Su respuesta llega en azul marino, con transparencias, volantes y ese toque ‘old money’ tan característico de Sydney Sweeney
El azul marino tiene algo que el negro pierde en cuanto suben las temperaturas: profundidad sin dureza. Sí, parece un concepto sin sentido, pero tiene mucho más de lo que crees. Las insiders entenderán a la perfección lo que la servidora que redacta estas palabras quiere decir cuando escribe que salir del negro puede suponer un auténtico calvario. Zona de confort, básicos, fácil, intuitivo, en definitiva, la vieja confiable en la que confiamos cuando nos uniformamos para cada uno de los eventos a los que vamos. Pero es posible y mucho más cuando de navy hablamos y ni más ni menos que Sydney Sweeney se ha decantado por este color para confirmarlo.
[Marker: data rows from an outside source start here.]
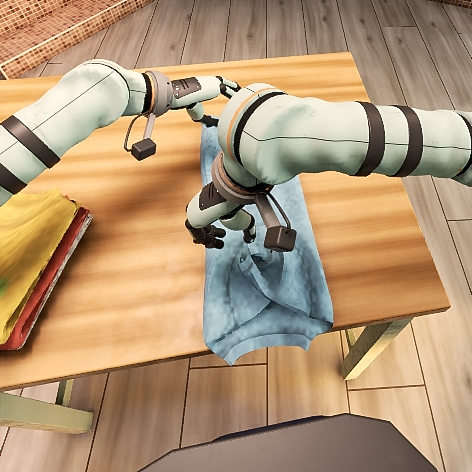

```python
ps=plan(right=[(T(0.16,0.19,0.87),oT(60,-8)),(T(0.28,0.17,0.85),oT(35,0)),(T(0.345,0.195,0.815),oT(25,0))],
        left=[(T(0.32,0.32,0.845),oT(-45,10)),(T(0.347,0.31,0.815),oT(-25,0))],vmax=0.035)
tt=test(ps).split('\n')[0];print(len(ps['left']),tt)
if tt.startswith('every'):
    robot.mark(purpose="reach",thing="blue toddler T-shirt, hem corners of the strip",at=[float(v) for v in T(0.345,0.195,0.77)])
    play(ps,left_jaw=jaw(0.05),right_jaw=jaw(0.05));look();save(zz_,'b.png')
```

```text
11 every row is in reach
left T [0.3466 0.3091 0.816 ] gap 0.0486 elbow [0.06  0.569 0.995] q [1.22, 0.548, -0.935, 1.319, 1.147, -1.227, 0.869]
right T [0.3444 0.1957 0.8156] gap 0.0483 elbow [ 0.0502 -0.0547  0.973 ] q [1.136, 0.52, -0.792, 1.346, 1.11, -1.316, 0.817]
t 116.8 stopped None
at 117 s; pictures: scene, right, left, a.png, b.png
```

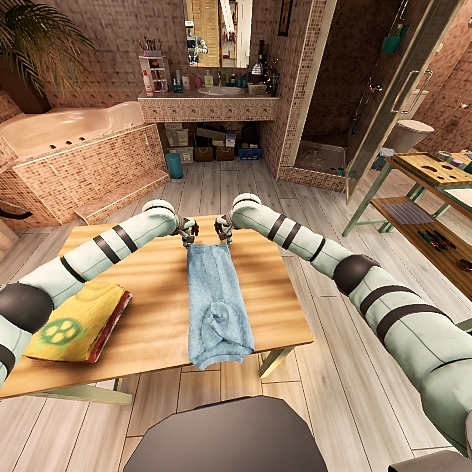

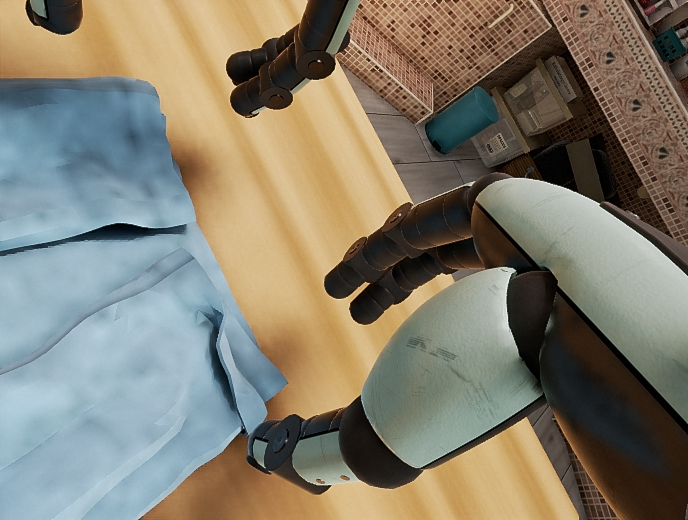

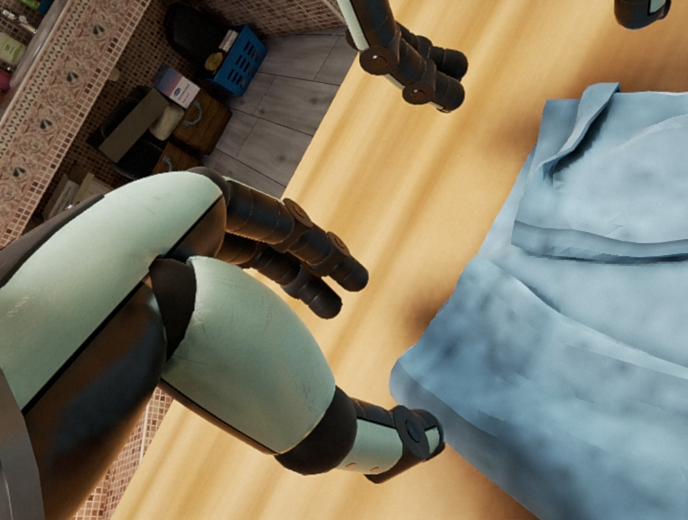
Volviendo al concepto de profundidad alejada de la dureza del negro. El navy sigue siendo elegante, pero respira mejor. Tiene misterio, aunque menos dramatismo y sobre tejidos ligeros y translúcidos, como el vestido de Sweeney, adquiere un movimiento mucho más interesante que el negro de noche. La actriz apareció en Nueva York con un vestido vaporoso en tono navy que rompía con todo lo que solemos asociar al verano. Nada de lino mediterráneo. Nada de minimalismo limpio. Lo suyo iba por otro lado: una especie de romanticismo oscuro, sofisticado y muy cinematográfico, tal y como a ella le gusta.
Un ‘look’ no veraniego para verano
Touché. El look funcionaba precisamente porque no intentaba parecer perfecto para la temporada estival. Ahí está la clave. El vestido de Sydney Sweeney jugaba con capas de gasa semitransparente. La silueta, delicadamente fluida, combinaba volantes en el escote propiciando un disimulado escote barco y el bajo con un cuerpo más estructurado que definía la figura a través de unos lazos negros que propiciaban un etéreo, gótico y romántico al mismo tiempo. Lejos del típico vestido de noche rígido, la pieza tenía algo despreocupado y coqueto, como si mezclara la sensualidad lencera de los años noventa con el dramatismo elegante de los años dorados de Hollywood. Incluso los zapatos en forma de salones de tacón sensato se coordinaban con el color del vestido y reforzaban esa estética monocromática oscura que hacía que el look resultara mucho más sofisticado que evidente.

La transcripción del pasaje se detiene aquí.